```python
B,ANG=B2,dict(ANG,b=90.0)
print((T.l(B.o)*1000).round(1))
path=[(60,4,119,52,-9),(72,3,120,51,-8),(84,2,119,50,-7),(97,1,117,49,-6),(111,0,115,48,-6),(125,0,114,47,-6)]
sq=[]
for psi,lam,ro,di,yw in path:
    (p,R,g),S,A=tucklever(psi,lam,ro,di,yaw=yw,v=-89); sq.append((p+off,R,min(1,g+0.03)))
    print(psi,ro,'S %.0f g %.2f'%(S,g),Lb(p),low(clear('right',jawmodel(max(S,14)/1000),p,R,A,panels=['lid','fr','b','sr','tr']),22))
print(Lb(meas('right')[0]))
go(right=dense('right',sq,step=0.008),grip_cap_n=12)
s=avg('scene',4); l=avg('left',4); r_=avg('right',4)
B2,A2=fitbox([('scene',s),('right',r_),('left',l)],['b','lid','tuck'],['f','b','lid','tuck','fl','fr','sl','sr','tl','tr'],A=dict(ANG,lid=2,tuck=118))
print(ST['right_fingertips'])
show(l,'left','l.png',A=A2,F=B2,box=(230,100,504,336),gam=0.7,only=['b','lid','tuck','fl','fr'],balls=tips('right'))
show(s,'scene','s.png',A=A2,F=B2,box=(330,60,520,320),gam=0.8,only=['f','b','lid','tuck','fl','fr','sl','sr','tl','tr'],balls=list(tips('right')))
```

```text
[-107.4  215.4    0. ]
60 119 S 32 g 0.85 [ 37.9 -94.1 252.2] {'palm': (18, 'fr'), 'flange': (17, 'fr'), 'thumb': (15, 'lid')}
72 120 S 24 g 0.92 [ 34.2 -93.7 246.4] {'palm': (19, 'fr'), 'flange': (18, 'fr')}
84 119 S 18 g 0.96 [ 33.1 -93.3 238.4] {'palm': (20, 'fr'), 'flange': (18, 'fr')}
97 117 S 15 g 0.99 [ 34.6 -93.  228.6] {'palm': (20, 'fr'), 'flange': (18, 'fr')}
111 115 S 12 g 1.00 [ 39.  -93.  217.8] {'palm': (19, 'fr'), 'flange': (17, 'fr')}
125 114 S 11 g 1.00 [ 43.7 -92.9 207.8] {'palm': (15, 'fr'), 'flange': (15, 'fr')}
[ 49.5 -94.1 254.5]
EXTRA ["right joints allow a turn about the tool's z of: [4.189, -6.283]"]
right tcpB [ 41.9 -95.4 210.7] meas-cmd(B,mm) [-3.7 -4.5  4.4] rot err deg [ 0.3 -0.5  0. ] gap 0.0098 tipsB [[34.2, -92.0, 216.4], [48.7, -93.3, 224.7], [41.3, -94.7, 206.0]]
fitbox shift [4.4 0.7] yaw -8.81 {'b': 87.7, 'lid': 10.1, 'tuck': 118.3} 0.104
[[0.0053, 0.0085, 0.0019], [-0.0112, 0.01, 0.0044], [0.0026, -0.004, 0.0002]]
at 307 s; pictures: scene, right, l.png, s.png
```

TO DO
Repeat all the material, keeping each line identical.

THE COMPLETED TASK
```python
B,ANG=B2,dict(ANG,b=90.0)
print((T.l(B.o)*1000).round(1))
path=[(60,4,119,52,-9),(72,3,120,51,-8),(84,2,119,50,-7),(97,1,117,49,-6),(111,0,115,48,-6),(125,0,114,47,-6)]
sq=[]
for psi,lam,ro,di,yw in path:
    (p,R,g),S,A=tucklever(psi,lam,ro,di,yaw=yw,v=-89); sq.append((p+off,R,min(1,g+0.03)))
    print(psi,ro,'S %.0f g %.2f'%(S,g),Lb(p),low(clear('right',jawmodel(max(S,14)/1000),p,R,A,panels=['lid','fr','b','sr','tr']),22))
print(Lb(meas('right')[0]))
go(right=dense('right',sq,step=0.008),grip_cap_n=12)
s=avg('scene',4); l=avg('left',4); r_=avg('right',4)
B2,A2=fitbox([('scene',s),('right',r_),('left',l)],['b','lid','tuck'],['f','b','lid','tuck','fl','fr','sl','sr','tl','tr'],A=dict(ANG,lid=2,tuck=118))
print(ST['right_fingertips'])
show(l,'left','l.png',A=A2,F=B2,box=(230,100,504,336),gam=0.7,only=['b','lid','tuck','fl','fr'],balls=tips('right'))
show(s,'scene','s.png',A=A2,F=B2,box=(330,60,520,320),gam=0.8,only=['f','b','lid','tuck','fl','fr','sl','sr','tl','tr'],balls=list(tips('right')))
```

```text
[-107.4  215.4    0. ]
60 119 S 32 g 0.85 [ 37.9 -94.1 252.2] {'palm': (18, 'fr'), 'flange': (17, 'fr'), 'thumb': (15, 'lid')}
72 120 S 24 g 0.92 [ 34.2 -93.7 246.4] {'palm': (19, 'fr'), 'flange': (18, 'fr')}
84 119 S 18 g 0.96 [ 33.1 -93.3 238.4] {'palm': (20, 'fr'), 'flange': (18, 'fr')}
97 117 S 15 g 0.99 [ 34.6 -93.  228.6] {'palm': (20, 'fr'), 'flange': (18, 'fr')}
111 115 S 12 g 1.00 [ 39.  -93.  217.8] {'palm': (19, 'fr'), 'flange': (17, 'fr')}
125 114 S 11 g 1.00 [ 43.7 -92.9 207.8] {'palm': (15, 'fr'), 'flange': (15, 'fr')}
[ 49.5 -94.1 254.5]
EXTRA ["right joints allow a turn about the tool's z of: [4.189, -6.283]"]
right tcpB [ 41.9 -95.4 210.7] meas-cmd(B,mm) [-3.7 -4.5  4.4] rot err deg [ 0.3 -0.5  0. ] gap 0.0098 tipsB [[34.2, -92.0, 216.4], [48.7, -93.3, 224.7], [41.3, -94.7, 206.0]]
fitbox shift [4.4 0.7] yaw -8.81 {'b': 87.7, 'lid': 10.1, 'tuck': 118.3} 0.104
[[0.0053, 0.0085, 0.0019], [-0.0112, 0.01, 0.0044], [0.0026, -0.004, 0.0002]]
at 307 s; pictures: scene, right, l.png, s.png
```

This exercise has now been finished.